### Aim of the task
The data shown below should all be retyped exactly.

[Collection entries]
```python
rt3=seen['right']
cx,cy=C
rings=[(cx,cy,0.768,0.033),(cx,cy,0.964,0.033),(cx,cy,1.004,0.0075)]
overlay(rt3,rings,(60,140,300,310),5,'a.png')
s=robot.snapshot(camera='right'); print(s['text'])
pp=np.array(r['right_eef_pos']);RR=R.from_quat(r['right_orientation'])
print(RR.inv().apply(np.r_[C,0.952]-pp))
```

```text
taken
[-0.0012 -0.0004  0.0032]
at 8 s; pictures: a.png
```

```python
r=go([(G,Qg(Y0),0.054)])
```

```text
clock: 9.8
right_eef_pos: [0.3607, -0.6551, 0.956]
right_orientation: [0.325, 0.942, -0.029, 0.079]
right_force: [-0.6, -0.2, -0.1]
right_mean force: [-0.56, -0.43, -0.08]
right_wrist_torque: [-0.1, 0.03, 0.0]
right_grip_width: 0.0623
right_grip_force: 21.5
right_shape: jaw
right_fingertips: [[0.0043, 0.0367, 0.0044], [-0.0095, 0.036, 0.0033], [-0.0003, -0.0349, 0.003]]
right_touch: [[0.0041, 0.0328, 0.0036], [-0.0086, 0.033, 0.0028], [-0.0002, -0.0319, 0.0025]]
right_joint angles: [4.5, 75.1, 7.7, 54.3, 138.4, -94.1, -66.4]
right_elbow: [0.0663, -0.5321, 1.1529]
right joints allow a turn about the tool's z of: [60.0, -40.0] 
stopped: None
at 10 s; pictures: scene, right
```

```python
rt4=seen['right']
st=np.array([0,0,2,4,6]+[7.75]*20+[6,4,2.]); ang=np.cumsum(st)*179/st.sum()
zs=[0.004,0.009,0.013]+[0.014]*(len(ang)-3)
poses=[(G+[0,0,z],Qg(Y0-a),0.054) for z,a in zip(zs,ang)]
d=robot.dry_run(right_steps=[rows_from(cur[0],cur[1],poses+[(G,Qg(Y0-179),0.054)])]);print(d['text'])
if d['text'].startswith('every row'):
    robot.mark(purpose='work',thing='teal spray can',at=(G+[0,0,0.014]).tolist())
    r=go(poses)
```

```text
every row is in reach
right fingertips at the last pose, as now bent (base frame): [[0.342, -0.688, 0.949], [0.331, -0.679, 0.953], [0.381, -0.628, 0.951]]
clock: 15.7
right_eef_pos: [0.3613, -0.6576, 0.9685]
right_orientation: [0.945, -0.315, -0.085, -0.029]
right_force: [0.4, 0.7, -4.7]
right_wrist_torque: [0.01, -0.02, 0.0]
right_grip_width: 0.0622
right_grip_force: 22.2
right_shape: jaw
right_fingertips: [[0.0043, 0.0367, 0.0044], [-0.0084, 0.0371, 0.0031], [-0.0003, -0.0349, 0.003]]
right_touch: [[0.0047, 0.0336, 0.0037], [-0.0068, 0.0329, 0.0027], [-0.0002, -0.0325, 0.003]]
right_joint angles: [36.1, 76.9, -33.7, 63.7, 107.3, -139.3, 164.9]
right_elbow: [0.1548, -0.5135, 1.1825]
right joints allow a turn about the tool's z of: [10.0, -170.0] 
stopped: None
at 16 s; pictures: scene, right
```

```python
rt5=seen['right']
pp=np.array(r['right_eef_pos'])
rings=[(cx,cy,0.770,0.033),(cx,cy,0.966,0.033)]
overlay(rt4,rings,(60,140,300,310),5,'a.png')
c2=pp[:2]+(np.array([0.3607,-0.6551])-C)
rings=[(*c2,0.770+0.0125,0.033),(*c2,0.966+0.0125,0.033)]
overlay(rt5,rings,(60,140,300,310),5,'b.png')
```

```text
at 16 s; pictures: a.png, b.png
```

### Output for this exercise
```python
rt3=seen['right']
cx,cy=C
rings=[(cx,cy,0.768,0.033),(cx,cy,0.964,0.033),(cx,cy,1.004,0.0075)]
overlay(rt3,rings,(60,140,300,310),5,'a.png')
s=robot.snapshot(camera='right'); print(s['text'])
pp=np.array(r['right_eef_pos']);RR=R.from_quat(r['right_orientation'])
print(RR.inv().apply(np.r_[C,0.952]-pp))
```

```text
taken
[-0.0012 -0.0004  0.0032]
at 8 s; pictures: a.png
```

```python
r=go([(G,Qg(Y0),0.054)])
```

```text
clock: 9.8
right_eef_pos: [0.3607, -0.6551, 0.956]
right_orientation: [0.325, 0.942, -0.029, 0.079]
right_force: [-0.6, -0.2, -0.1]
right_mean force: [-0.56, -0.43, -0.08]
right_wrist_torque: [-0.1, 0.03, 0.0]
right_grip_width: 0.0623
right_grip_force: 21.5
right_shape: jaw
right_fingertips: [[0.0043, 0.0367, 0.0044], [-0.0095, 0.036, 0.0033], [-0.0003, -0.0349, 0.003]]
right_touch: [[0.0041, 0.0328, 0.0036], [-0.0086, 0.033, 0.0028], [-0.0002, -0.0319, 0.0025]]
right_joint angles: [4.5, 75.1, 7.7, 54.3, 138.4, -94.1, -66.4]
right_elbow: [0.0663, -0.5321, 1.1529]
right joints allow a turn about the tool's z of: [60.0, -40.0] 
stopped: None
at 10 s; pictures: scene, right
```

```python
rt4=seen['right']
st=np.array([0,0,2,4,6]+[7.75]*20+[6,4,2.]); ang=np.cumsum(st)*179/st.sum()
zs=[0.004,0.009,0.013]+[0.014]*(len(ang)-3)
poses=[(G+[0,0,z],Qg(Y0-a),0.054) for z,a in zip(zs,ang)]
d=robot.dry_run(right_steps=[rows_from(cur[0],cur[1],poses+[(G,Qg(Y0-179),0.054)])]);print(d['text'])
if d['text'].startswith('every row'):
    robot.mark(purpose='work',thing='teal spray can',at=(G+[0,0,0.014]).tolist())
    r=go(poses)
```

```text
every row is in reach
right fingertips at the last pose, as now bent (base frame): [[0.342, -0.688, 0.949], [0.331, -0.679, 0.953], [0.381, -0.628, 0.951]]
clock: 15.7
right_eef_pos: [0.3613, -0.6576, 0.9685]
right_orientation: [0.945, -0.315, -0.085, -0.029]
right_force: [0.4, 0.7, -4.7]
right_wrist_torque: [0.01, -0.02, 0.0]
right_grip_width: 0.0622
right_grip_force: 22.2
right_shape: jaw
right_fingertips: [[0.0043, 0.0367, 0.0044], [-0.0084, 0.0371, 0.0031], [-0.0003, -0.0349, 0.003]]
right_touch: [[0.0047, 0.0336, 0.0037], [-0.0068, 0.0329, 0.0027], [-0.0002, -0.0325, 0.003]]
right_joint angles: [36.1, 76.9, -33.7, 63.7, 107.3, -139.3, 164.9]
right_elbow: [0.1548, -0.5135, 1.1825]
right joints allow a turn about the tool's z of: [10.0, -170.0] 
stopped: None
at 16 s; pictures: scene, right
```

```python
rt5=seen['right']
pp=np.array(r['right_eef_pos'])
rings=[(cx,cy,0.770,0.033),(cx,cy,0.966,0.033)]
overlay(rt4,rings,(60,140,300,310),5,'a.png')
c2=pp[:2]+(np.array([0.3607,-0.6551])-C)
rings=[(*c2,0.770+0.0125,0.033),(*c2,0.966+0.0125,0.033)]
overlay(rt5,rings,(60,140,300,310),5,'b.png')
```

```text
at 16 s; pictures: a.png, b.png
```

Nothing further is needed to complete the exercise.